Der Diener kam herein, packte die letzten Toilettensachen zusammen. Dazwischen schrillte das Telephon. Ambarzum Tschaltikjanz rief an, dass er die Herrschaften auf dem Bahnhof erwarte, da er selbst noch einige Besprechungen hätte. Joachim stand inmitten des Durcheinanders, legte Meredith einen Brief nach dem andern zum Unterschreiben vor.
Meredith, die schwarze Brasil schief im Mundwinkel, sprach in seiner nuscheligen, nachlässigen Art. Es ging wie eine Welle von Brutalität von ihm aus. Joachim fühlte einen geradezu körperlichen Widerwillen gegen diesen massigen Menschen, an dem alles Gewalt schien. Gut, dass er nicht denken konnte, keinen Augenblick Zeit hatte, sonst hätte er immerfort das Bild vor sich gesehen: Beate Meredith und dieser Mann, die nun zusammen fortreisten. Und er blieb hier zurück.
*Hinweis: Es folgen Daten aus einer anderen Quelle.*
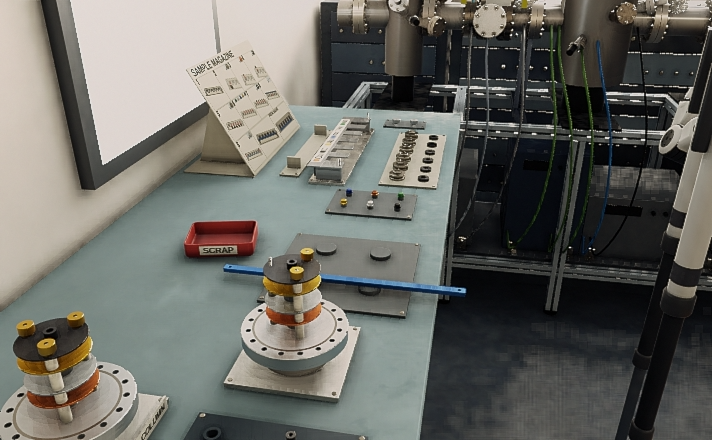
Erst auf dem Bahnhof sah er Beate wieder. Meredith war mit ihr vorgefahren. Joachim hatte sich noch um das letzte Gepäck zu kümmern. Nun er auf den Bahnsteig kam, sah er vor dem Schlafwagenabteil Beate, Meredith und Ambarzum Tschaltikjanz auf und ab gehen.
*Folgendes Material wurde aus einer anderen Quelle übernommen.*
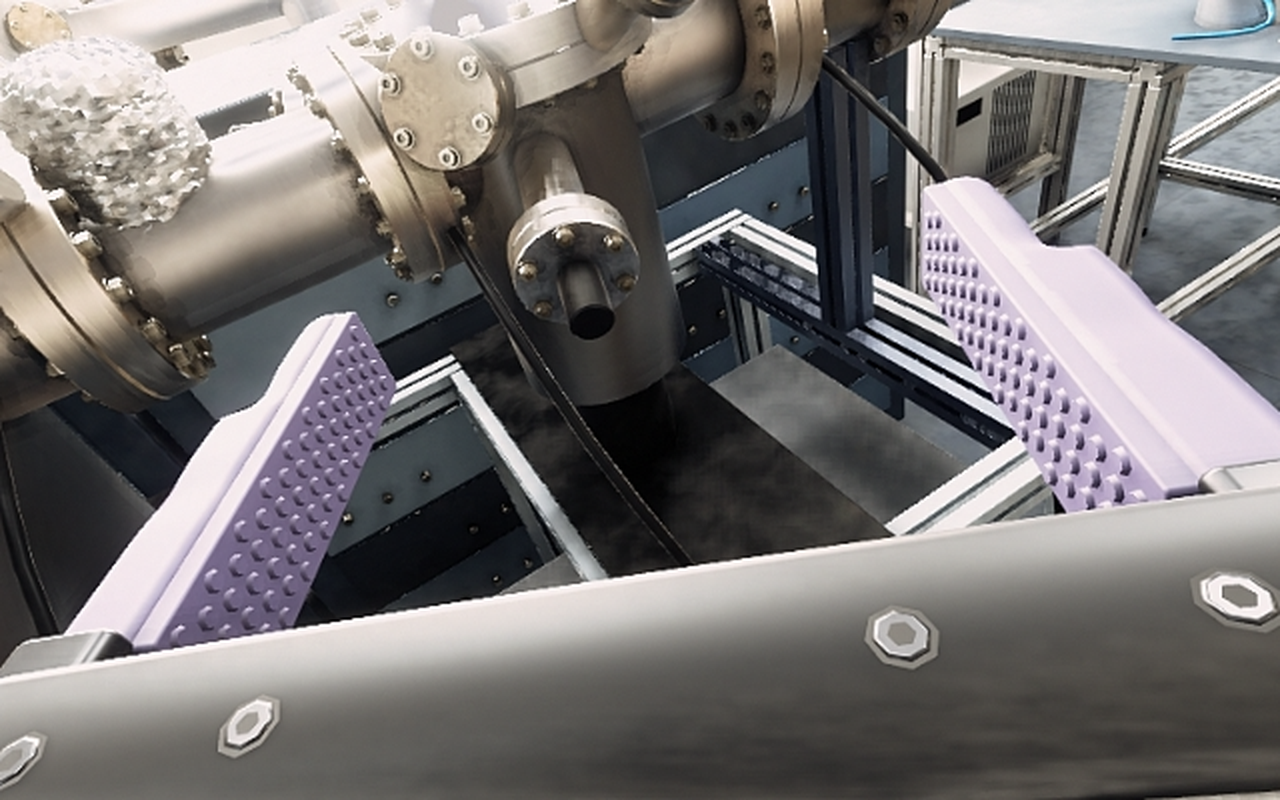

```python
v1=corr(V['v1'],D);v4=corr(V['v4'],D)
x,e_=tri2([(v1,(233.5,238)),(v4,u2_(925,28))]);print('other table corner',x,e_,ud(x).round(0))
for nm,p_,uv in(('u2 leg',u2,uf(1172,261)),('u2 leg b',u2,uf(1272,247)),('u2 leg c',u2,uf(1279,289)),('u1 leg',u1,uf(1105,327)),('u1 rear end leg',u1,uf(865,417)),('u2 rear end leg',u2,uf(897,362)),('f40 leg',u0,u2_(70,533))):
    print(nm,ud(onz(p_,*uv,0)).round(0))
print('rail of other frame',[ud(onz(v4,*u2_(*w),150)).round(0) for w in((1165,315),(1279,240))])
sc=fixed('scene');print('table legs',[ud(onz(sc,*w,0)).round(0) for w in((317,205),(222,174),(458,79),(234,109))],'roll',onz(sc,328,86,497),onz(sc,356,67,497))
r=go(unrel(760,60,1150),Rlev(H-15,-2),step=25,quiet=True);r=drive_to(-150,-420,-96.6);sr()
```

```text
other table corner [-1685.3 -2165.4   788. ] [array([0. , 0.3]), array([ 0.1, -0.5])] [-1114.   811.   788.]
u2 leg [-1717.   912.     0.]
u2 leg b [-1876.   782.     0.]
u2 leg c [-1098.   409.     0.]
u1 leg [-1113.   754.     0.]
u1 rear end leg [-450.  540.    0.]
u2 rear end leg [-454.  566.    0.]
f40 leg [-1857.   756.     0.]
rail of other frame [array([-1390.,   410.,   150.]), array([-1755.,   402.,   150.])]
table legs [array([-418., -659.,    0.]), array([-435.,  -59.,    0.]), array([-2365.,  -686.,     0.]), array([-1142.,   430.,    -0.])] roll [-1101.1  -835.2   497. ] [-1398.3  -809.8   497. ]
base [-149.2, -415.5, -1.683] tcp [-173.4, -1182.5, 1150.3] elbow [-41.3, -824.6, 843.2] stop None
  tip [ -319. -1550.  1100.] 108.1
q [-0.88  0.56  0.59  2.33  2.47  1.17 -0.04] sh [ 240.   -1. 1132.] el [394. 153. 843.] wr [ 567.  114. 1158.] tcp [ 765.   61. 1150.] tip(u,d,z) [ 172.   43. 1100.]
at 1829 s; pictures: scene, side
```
Beate trug einen Reisemantel, in dem er sie noch nicht gesehen hatte. Es war ein Mantel aus Leopardenfell, der sich weich und eng um sie schmiegte. Das blonde Haar lag unter einer goldbraunen Kappe. Ein kleiner Schleier verhüllte Augen und Nase. Sie sah sehr bleich und müde aus. Merediths Erscheinung erdrückte sie fast. An ihrer anderen Seite stand schmal und dunkel der Armenier.
Es war Joachim plötzlich, als wäre Beate, durch diese beiden Männer flankiert, ihm unendlich weit entrückt. Es war nicht mehr die Beate, mit der er abends zuvor in der dunklen Loge gesessen, gemeinsam hingegeben der Magie der unsterblichen Musik. Sie war jetzt Mistress Meredith und schon jetzt meilenweit fern von ihm.
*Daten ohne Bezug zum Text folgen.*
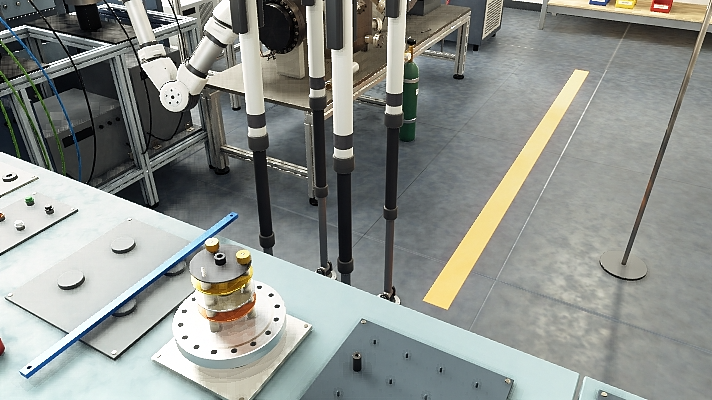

„Ah, da sind Sie ja, Retzow. Also machen Sie alles gut, erledigen Sie alles richtig! Vergessen Sie nicht die Besprechung bei der Bank! Wenn irgend was los ist — Telegramm nach Borschom.“
Meredith sprach laut und ungeniert. Er warf seine Worte Retzow gleichsam hin. Ambarzum Tschaltikjanz hatte ihn nur mit einem kurzen, hochmütigen Kopfnicken begrüsst.
Der Zugbeamte kam, die Türen wurden schon geschlossen.
„Na los, los, Beate — Zeit!“ Meredith schob Beate dem Abteil zu.